I desperately tried to hang on with all my might. Many of my comrades, my family, had already fallen and I was determined not to suffer the same fate. I knew this was a fool’s errand, that I would eventually succumb to the winter winds the same as everyone else, but I would hold out as long as possible.
I had a bad feeling about all this right from the start. I looked around at the desolate landscape when we all first started arriving and couldn’t help but wonder where everyone was. How was there so much terrain for all of us to sprout up homes and families here? What happened in the past to cause every one of our predecessors to disappear?
But no one wanted to talk about it.
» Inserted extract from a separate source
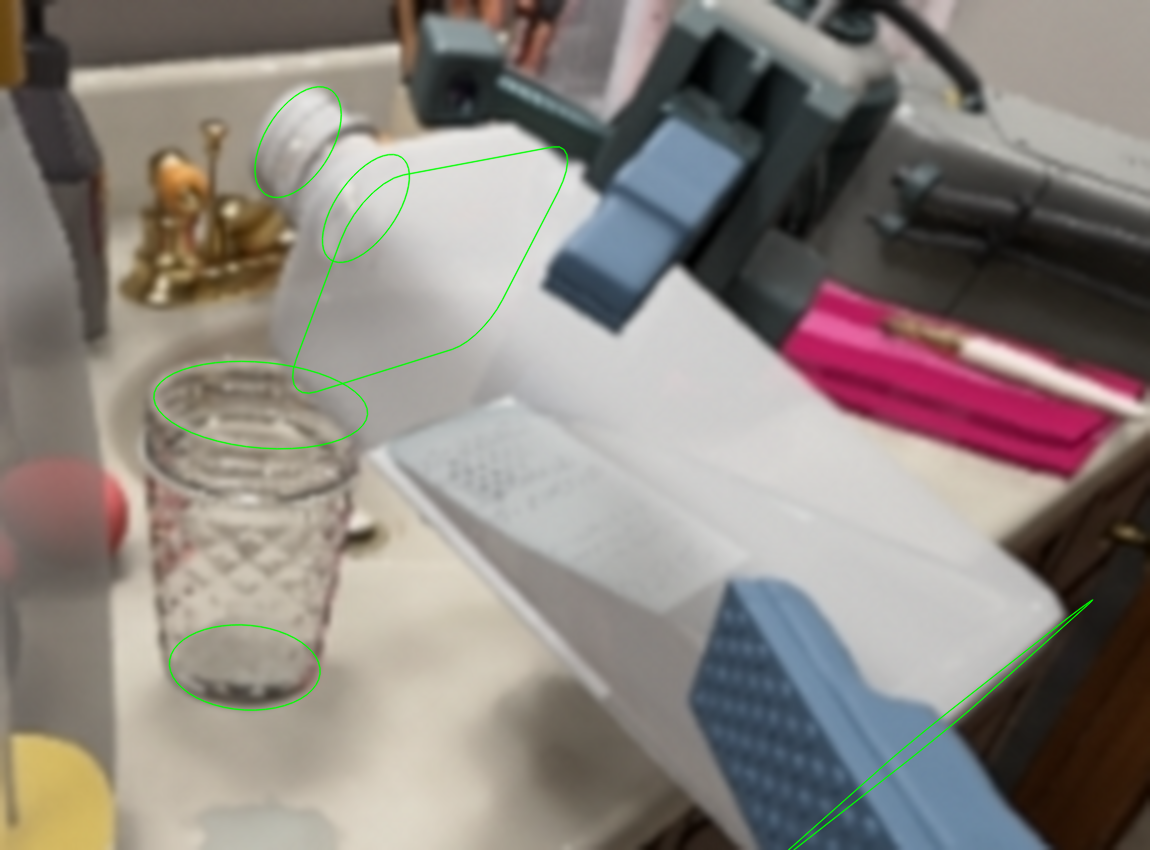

Everyone rolled in with blind optimism. As each day grew warmer, we all grew too. We got more comfortable, we spread out, we took over the place. “The good times will last forever,” everyone said, but I couldn’t shake the ominous feelings.
I looked across the field and saw deer stomping on the hardening ground. Then I looked up, startled at the sound of a man on a machine that zipped around the field, chomping and chewing up life and then spitting it out in shards behind him. That’s not for me.
I heard a rustling far off in the distance. I looked across the field at the neighboring tree. A hard wind rippled through the branches. The leaves all shook. Many of them held on to their branches, but just as many released their grip and went fluttering to the earth. The man on the machine headed right towards them.
You could see the path of the wind. You could see it headed right for us. I braced myself, recommitting myself to my branch, vowing to avoid the man and the machine. The wind crashed into my body, flinging my upwards then pressing me against my branch. I held on, but many of my friends weren’t so lucky. Friends I had known since birth released their grip.
They were old though. Their once green and lush bodies had slowly given way to crinkly, wrinkled brown ones. Just as I heard myself passing judgment on their decayed frames, I looked myself over. I was looking every bit as brown as everyone around me.
The next wind came suddenly and with surprise. I was so focused on my deterioration that I forgot to gird myself. I was unmoored. Freedom never tasted so sour, so terrifying, so final.
As I fell, I angled my body to catch the wind. Perhaps an updraft could lift me back into my tree. The wind caught me and my body swirled and I became disoriented. In all my life, I had been attached to one limb in one place. I had never swirled before, and I didn’t know up from down.
I looked desperately around for something stationary to fix my gaze upon. I saw a tree. I saw my tree. My instinct was to float to it for protection. It had given me life months ago and I had returned the favor every single day. I caught sunlight and fed it to him. I scooped rain and guided it to the ground around the trunk. We were partners. If he died, I died too and I assumed the reverse was true, but here I was flying, dying while he looked like he was going to be just fine. A hibernation looked to be settling in, but not death.
Then I felt stupid, naïve. I finally realized why those limbs were barren when we arrived. The tree did this last year too. It created thousands of leaves just like me and then used them to gain nutrients and life, only to discard them months later when they were no longer useful. Then, they were all replaced by me and my friends and family. The tree didn’t love me at all. It used me and now that it was done with me was ready to fling my body under the man and his machine.
Perhaps if I could float over to the base of his trunk I would at least be protected from the machine and maybe, just maybe the tree would see my brittle body and feel remorse. Maybe the tree would look at me, broken and discarded, and would try to find a way to keep every future leaf alive with him forever so that my descendants wouldn’t be forced to suffer a similar fate.
I tried catching the wind. I tried to let it push me over to the tree, but I failed. I fluttered to the earth, surrounded by old friends. The wind would push us around the field, but it didn’t matter. I heard the machine growing louder. Eventually, I felt the strongest gust of wind I had ever felt suck me upwards and a sharpened blade ripped through my body and tore me into a hundred pieces. I flew out the back, a fraction of my former self, and looked up at the limb that I used to call home.
I saw my old friends, the last of us, clinging desperately to that branch. “It’s no use,” I wanted to call out, but didn’t bother. They would learn soon enough.
Over the next few months, the machine ran me over more times. I got covered with snow, then the snow melted and then I got covered again. I lay here, little more than a speck of dust. The melting snow turned into spring rains. Worms ate me, digested me, and expelled me. The ground was soft and I could feel myself becoming one with the soil beneath me.
As the air and the ground warmed, a gentle churning began to engulf me. The churning was nearly imperceptible, but it was there nonetheless. A blade of grass not yet emerged from the ground took me in and unified itself with me. Together, we became one and burst into the sunlight.